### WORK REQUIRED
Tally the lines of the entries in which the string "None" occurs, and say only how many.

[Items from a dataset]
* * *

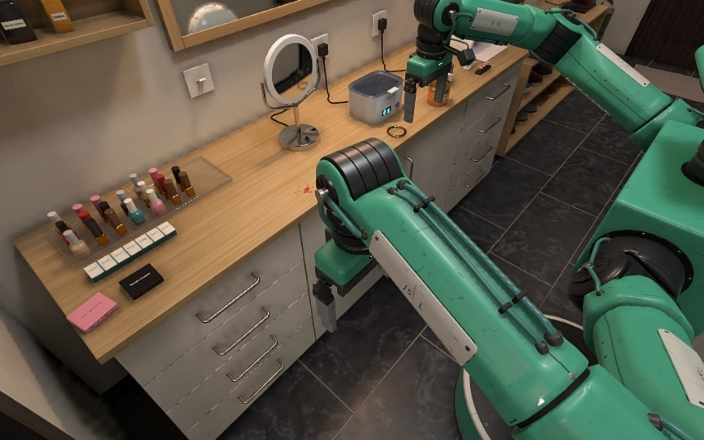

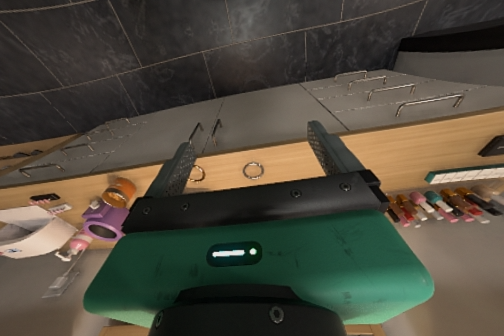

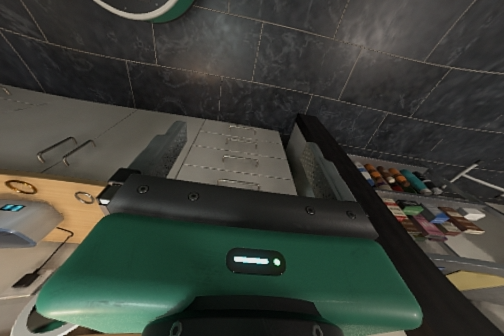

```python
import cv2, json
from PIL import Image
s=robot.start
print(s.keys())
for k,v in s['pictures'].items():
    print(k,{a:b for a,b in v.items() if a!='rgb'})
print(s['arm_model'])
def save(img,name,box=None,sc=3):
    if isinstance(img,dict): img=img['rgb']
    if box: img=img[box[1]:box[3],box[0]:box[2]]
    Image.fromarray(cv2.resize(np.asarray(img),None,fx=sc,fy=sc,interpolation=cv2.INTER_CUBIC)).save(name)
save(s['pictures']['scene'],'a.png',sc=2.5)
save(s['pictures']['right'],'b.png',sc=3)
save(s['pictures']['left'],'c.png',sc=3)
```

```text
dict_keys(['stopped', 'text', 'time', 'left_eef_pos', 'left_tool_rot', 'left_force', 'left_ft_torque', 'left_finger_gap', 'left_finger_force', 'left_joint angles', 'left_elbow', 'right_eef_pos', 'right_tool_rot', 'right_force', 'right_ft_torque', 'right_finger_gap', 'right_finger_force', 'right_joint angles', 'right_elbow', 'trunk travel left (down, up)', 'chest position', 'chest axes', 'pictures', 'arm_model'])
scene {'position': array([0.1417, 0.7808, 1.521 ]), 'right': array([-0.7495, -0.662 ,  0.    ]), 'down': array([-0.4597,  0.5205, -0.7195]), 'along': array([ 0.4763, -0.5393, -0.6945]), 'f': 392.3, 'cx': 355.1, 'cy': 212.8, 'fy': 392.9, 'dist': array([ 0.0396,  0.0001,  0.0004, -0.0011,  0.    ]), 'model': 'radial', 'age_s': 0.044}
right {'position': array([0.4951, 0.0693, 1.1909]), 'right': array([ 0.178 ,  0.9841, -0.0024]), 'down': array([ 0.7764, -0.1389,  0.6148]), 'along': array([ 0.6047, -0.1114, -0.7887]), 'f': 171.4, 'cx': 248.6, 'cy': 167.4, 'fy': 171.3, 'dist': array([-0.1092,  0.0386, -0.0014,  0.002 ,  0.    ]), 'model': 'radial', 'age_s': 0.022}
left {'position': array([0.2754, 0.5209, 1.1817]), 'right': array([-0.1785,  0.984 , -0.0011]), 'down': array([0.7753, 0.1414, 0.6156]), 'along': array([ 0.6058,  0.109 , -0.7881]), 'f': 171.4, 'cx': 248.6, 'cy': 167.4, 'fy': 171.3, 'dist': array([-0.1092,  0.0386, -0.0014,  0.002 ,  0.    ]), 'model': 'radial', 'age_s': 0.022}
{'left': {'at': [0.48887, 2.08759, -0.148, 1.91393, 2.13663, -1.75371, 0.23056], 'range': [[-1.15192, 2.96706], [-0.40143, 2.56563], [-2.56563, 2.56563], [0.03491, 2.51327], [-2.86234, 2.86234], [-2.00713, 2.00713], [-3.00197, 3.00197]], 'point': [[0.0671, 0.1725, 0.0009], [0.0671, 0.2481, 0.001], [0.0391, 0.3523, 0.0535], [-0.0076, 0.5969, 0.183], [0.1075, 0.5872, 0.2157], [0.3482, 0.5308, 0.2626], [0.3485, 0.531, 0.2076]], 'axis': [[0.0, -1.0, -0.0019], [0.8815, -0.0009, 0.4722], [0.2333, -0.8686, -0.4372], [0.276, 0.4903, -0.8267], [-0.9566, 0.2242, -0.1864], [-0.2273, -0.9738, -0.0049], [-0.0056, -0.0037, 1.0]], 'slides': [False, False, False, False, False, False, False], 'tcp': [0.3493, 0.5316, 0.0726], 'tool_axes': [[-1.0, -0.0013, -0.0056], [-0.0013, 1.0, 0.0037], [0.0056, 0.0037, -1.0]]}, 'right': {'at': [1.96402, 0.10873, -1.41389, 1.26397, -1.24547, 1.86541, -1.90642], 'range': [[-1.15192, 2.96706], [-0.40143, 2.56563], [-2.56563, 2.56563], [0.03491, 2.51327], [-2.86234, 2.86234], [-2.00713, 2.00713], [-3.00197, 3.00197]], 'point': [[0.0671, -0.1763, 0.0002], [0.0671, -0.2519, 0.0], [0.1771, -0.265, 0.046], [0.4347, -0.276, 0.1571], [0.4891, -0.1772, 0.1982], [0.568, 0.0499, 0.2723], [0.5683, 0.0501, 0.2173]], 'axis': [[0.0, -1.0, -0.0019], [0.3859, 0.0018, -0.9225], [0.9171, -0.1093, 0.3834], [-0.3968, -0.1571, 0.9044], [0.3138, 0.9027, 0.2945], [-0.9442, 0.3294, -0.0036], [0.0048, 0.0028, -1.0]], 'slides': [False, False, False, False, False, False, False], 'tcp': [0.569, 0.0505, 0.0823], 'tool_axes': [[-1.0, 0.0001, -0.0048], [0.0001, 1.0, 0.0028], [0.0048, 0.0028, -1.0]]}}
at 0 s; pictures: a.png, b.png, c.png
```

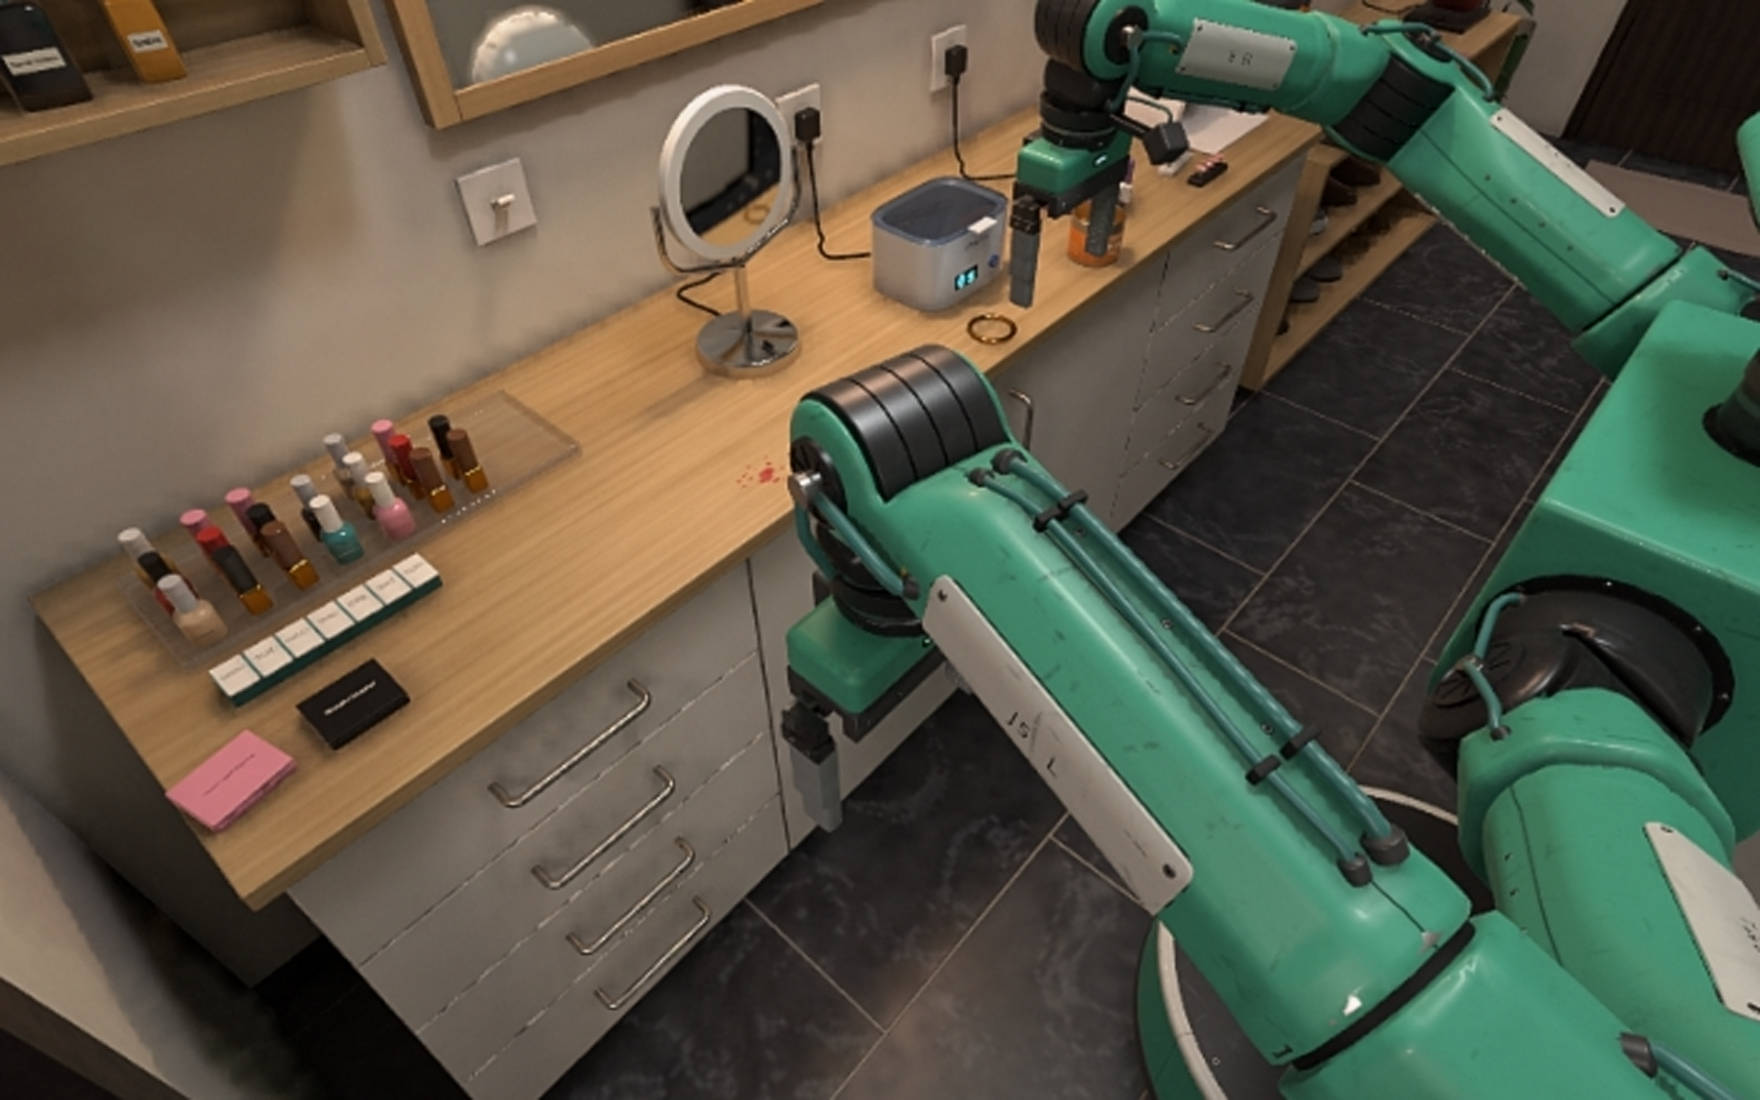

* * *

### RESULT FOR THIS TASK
2